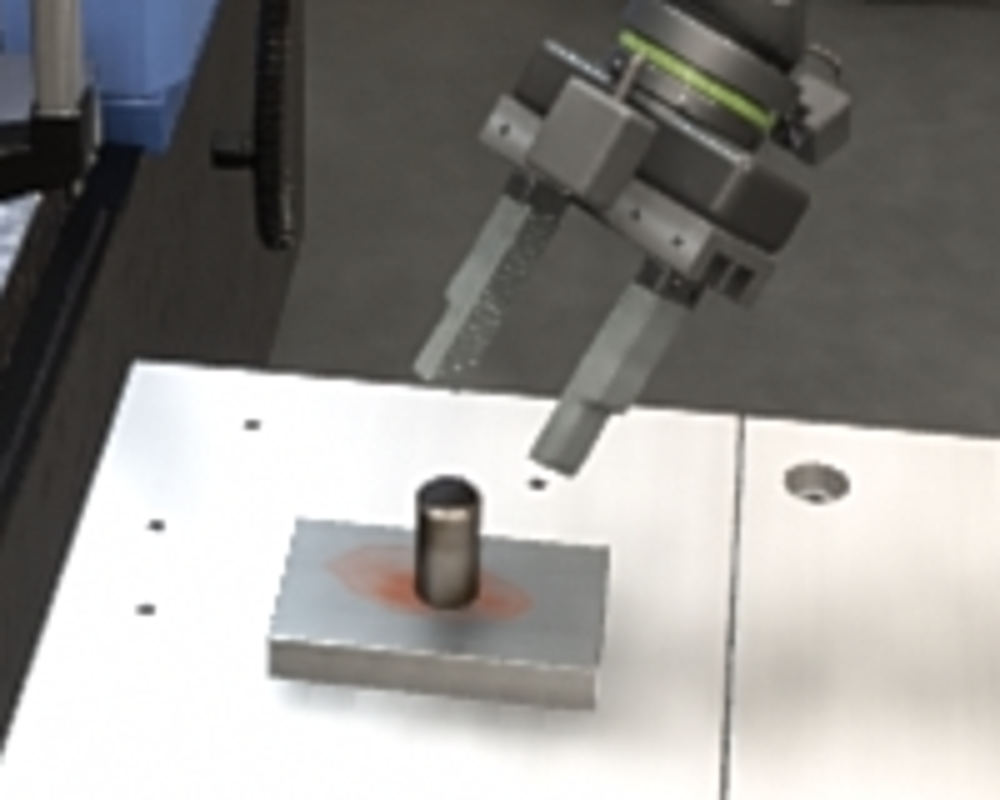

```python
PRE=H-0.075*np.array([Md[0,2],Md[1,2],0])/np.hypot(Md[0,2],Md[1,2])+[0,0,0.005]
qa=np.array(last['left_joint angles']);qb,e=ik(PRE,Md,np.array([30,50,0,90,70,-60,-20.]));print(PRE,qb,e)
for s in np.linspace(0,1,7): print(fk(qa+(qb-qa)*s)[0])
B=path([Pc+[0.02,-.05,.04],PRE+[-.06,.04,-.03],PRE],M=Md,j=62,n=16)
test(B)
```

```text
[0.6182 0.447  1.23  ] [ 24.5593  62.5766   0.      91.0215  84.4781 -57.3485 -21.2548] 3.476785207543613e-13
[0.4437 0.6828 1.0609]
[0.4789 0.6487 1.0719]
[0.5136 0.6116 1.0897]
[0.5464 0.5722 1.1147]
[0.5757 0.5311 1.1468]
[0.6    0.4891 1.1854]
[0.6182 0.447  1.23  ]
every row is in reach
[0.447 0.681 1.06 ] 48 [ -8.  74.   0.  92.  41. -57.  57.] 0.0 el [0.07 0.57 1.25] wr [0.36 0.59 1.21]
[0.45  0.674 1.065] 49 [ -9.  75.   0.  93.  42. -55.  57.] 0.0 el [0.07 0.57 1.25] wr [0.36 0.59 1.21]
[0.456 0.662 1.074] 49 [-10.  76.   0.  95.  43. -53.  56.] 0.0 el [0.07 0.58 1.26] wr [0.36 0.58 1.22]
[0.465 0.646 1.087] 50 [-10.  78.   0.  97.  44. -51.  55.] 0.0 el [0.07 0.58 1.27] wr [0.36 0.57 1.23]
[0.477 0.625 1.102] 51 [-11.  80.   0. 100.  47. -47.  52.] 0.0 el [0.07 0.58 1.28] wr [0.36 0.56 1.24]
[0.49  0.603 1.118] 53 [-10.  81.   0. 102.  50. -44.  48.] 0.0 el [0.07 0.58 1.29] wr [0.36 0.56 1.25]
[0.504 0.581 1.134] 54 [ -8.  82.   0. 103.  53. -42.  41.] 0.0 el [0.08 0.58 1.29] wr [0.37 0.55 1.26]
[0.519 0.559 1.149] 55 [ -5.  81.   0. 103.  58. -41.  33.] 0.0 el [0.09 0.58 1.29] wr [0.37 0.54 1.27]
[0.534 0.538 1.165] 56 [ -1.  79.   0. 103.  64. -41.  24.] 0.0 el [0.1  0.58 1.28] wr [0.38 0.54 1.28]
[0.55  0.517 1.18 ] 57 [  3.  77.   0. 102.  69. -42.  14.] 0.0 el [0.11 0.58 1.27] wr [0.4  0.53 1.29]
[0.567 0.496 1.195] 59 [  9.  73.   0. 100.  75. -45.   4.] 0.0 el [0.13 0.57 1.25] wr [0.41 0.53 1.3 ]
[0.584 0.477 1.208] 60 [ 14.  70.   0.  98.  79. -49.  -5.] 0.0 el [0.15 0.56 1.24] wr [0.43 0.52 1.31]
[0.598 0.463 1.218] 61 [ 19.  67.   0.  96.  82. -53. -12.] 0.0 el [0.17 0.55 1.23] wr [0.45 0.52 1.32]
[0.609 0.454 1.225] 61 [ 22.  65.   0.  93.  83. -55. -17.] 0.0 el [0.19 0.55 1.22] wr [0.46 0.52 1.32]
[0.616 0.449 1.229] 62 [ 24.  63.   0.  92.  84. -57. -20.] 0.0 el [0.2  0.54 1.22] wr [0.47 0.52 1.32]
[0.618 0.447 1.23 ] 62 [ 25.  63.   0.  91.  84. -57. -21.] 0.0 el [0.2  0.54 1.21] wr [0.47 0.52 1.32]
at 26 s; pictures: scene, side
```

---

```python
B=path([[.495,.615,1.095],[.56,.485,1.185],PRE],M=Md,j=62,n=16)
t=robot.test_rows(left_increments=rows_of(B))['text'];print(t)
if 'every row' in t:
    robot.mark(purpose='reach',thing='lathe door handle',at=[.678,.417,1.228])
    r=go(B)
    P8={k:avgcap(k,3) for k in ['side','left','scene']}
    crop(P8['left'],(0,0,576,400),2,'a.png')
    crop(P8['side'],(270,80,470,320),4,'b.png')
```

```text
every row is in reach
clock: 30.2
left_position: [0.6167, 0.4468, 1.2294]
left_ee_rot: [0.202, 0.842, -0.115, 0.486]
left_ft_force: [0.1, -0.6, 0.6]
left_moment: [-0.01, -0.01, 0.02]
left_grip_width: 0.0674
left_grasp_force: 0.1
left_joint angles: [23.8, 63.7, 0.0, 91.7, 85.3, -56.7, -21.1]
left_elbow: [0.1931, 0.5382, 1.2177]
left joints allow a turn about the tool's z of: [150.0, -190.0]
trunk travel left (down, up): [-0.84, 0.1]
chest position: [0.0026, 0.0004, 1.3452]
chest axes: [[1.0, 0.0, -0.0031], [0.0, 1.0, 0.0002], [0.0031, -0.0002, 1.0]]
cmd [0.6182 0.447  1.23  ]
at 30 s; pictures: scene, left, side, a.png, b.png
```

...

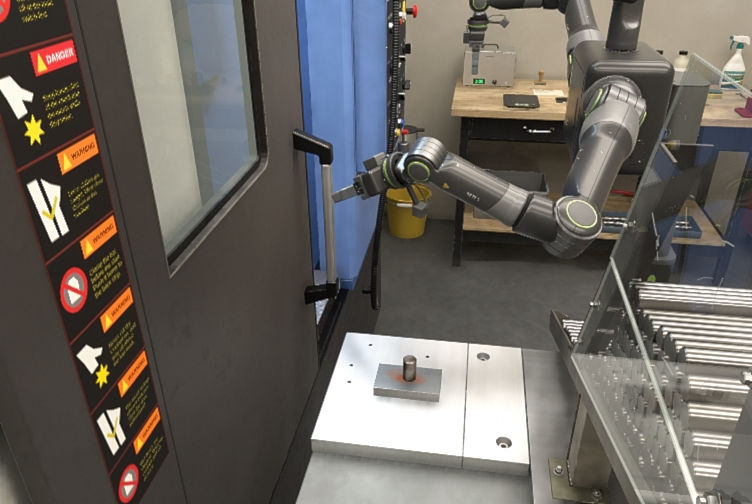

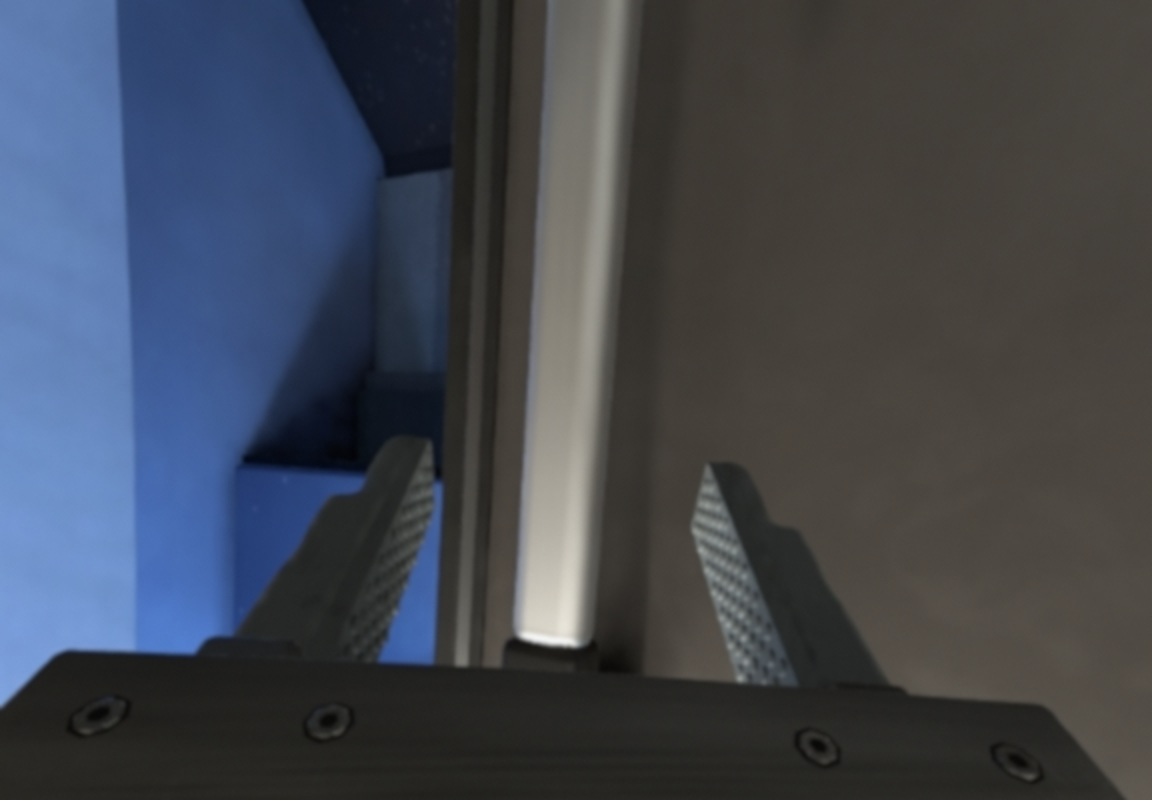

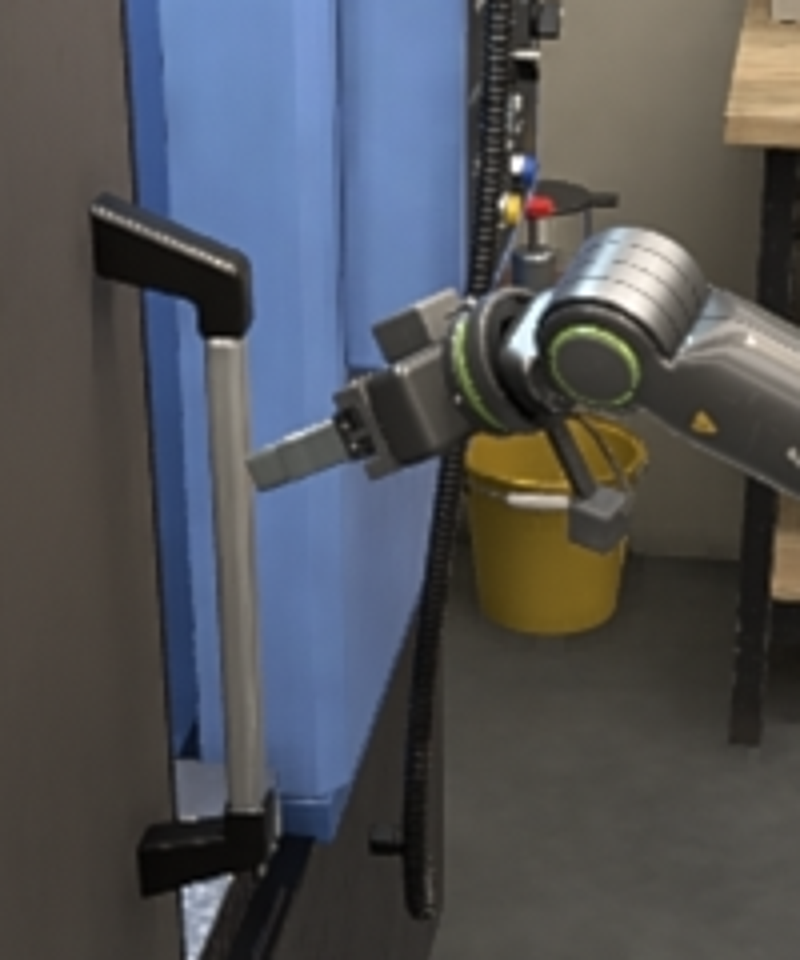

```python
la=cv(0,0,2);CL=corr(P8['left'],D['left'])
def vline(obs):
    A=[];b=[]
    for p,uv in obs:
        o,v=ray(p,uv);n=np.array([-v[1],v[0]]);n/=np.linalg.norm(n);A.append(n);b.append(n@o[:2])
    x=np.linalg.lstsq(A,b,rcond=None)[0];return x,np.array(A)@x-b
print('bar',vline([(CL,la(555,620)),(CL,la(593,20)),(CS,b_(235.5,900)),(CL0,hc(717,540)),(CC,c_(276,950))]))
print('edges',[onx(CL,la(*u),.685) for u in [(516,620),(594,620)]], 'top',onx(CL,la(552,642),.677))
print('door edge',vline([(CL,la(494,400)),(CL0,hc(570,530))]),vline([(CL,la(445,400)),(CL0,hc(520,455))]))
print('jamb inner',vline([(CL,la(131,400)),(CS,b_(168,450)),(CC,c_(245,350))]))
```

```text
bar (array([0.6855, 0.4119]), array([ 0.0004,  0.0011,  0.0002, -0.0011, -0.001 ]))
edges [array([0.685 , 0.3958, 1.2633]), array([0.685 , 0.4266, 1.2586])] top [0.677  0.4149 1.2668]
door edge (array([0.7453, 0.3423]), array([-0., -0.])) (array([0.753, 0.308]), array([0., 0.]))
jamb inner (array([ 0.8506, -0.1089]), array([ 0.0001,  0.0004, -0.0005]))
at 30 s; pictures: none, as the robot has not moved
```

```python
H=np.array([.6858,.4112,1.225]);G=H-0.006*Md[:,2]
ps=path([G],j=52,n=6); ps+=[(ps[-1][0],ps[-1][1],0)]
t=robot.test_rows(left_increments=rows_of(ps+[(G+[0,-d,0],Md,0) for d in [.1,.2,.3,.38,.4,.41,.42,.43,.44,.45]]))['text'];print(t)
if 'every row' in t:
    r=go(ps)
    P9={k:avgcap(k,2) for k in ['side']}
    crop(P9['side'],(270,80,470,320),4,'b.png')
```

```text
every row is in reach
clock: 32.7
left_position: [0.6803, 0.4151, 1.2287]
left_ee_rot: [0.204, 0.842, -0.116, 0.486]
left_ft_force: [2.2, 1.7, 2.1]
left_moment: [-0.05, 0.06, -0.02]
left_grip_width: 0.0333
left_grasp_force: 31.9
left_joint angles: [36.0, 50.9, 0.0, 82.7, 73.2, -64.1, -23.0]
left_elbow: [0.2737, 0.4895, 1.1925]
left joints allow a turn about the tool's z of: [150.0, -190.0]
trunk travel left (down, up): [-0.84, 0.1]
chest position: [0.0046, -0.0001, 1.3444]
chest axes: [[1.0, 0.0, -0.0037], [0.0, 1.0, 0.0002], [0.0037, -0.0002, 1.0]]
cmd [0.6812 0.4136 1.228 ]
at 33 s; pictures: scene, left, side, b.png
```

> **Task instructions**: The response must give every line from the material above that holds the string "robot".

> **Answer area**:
t=robot.test_rows(left_increments=rows_of(B))['text'];print(t)
    robot.mark(purpose='reach',thing='lathe door handle',at=[.678,.417,1.228])
at 30 s; pictures: none, as the robot has not moved
t=robot.test_rows(left_increments=rows_of(ps+[(G+[0,-d,0],Md,0) for d in [.1,.2,.3,.38,.4,.41,.42,.43,.44,.45]]))['text'];print(t)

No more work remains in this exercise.